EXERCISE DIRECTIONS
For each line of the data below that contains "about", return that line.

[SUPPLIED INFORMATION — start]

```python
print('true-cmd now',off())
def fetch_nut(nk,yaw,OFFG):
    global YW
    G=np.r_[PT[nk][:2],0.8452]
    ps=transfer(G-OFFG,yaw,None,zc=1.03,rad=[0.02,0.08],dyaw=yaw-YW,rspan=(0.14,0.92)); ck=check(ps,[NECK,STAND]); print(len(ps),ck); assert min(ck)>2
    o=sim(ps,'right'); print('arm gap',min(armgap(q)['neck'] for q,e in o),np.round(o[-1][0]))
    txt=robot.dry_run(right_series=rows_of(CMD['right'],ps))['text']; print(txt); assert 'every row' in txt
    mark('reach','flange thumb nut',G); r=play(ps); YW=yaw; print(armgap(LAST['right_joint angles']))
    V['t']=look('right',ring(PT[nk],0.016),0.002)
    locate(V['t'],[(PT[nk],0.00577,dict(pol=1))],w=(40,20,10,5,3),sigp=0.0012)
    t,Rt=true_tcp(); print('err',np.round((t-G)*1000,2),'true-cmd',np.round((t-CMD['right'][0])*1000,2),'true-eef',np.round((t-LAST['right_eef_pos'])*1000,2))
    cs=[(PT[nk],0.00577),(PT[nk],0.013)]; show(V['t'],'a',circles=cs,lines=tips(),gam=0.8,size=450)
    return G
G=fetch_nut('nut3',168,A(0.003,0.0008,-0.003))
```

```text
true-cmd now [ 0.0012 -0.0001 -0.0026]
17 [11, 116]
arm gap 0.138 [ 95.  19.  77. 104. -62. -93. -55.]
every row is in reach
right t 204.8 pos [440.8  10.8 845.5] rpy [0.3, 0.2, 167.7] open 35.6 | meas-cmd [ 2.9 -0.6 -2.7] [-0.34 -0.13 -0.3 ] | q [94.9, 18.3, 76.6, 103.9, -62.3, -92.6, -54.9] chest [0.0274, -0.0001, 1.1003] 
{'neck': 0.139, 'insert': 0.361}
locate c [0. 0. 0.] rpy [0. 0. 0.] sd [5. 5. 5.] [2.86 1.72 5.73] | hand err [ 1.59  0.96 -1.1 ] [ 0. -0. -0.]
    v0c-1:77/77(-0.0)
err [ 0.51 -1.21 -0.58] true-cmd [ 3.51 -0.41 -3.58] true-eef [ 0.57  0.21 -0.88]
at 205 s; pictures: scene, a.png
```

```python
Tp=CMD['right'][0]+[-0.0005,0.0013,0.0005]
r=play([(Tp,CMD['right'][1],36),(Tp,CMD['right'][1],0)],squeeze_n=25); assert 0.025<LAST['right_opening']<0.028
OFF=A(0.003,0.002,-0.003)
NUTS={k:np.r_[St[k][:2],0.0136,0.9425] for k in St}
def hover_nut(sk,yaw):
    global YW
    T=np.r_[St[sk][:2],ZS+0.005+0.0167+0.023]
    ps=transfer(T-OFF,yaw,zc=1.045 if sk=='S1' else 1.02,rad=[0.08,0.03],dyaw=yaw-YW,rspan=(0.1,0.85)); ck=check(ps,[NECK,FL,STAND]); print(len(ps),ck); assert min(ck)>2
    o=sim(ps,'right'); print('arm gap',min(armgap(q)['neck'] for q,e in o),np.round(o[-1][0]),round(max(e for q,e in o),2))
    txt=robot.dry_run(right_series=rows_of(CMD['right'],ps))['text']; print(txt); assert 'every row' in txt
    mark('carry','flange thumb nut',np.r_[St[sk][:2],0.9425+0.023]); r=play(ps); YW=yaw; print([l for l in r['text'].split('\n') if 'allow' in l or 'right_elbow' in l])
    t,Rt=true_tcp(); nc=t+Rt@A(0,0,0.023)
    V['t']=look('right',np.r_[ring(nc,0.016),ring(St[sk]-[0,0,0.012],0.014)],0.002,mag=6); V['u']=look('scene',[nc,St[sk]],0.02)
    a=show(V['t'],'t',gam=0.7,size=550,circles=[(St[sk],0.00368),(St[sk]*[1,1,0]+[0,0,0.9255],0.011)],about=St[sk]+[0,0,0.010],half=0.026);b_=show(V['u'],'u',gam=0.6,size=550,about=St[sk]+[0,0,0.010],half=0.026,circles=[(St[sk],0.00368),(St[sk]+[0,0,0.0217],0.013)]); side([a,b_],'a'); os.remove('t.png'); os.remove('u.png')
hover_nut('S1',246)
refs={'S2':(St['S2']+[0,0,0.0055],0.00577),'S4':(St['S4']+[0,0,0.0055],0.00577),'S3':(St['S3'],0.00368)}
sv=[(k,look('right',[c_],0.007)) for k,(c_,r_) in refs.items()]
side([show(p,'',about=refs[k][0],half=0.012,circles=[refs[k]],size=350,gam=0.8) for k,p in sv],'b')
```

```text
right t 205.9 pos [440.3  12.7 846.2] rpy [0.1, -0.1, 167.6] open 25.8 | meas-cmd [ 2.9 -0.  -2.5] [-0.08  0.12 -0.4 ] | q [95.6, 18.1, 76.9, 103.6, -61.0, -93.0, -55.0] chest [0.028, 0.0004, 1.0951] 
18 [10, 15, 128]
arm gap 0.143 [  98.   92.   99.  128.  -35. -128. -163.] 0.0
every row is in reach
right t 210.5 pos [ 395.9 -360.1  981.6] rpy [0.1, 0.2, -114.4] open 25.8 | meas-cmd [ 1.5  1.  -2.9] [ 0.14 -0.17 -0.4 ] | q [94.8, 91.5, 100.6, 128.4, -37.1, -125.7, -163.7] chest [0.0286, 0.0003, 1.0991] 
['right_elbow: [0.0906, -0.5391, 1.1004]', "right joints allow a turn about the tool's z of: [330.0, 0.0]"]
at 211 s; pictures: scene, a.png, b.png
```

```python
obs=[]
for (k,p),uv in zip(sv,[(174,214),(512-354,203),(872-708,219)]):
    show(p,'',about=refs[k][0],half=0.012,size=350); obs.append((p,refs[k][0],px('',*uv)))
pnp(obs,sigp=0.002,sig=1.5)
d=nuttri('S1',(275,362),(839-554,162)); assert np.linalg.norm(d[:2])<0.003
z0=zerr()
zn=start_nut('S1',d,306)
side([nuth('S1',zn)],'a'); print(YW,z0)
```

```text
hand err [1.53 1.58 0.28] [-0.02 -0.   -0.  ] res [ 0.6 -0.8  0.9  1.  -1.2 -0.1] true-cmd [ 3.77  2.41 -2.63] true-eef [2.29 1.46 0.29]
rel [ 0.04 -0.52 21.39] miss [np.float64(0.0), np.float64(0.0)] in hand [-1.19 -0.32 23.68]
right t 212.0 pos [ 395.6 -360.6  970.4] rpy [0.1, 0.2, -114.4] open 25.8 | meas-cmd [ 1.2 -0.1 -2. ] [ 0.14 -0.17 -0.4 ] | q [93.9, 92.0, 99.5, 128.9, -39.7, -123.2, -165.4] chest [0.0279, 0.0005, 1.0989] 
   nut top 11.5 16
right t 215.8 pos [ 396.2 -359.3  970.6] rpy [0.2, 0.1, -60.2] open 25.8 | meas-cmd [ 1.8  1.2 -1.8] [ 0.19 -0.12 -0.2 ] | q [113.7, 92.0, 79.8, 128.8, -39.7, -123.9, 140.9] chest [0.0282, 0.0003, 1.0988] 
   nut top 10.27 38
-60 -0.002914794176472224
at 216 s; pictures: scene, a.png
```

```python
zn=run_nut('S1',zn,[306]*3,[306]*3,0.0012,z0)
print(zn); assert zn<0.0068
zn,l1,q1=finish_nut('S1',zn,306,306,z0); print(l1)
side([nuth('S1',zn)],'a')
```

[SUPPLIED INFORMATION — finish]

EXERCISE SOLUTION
    a=show(V['t'],'t',gam=0.7,size=550,circles=[(St[sk],0.00368),(St[sk]*[1,1,0]+[0,0,0.9255],0.011)],about=St[sk]+[0,0,0.010],half=0.026);b_=show(V['u'],'u',gam=0.6,size=550,about=St[sk]+[0,0,0.010],half=0.026,circles=[(St[sk],0.00368),(St[sk]+[0,0,0.0217],0.013)]); side([a,b_],'a'); os.remove('t.png'); os.remove('u.png')
side([show(p,'',about=refs[k][0],half=0.012,circles=[refs[k]],size=350,gam=0.8) for k,p in sv],'b')
['right_elbow: [0.0906, -0.5391, 1.1004]', "right joints allow a turn about the tool's z of: [330.0, 0.0]"]
    show(p,'',about=refs[k][0],half=0.012,size=350); obs.append((p,refs[k][0],px('',*uv)))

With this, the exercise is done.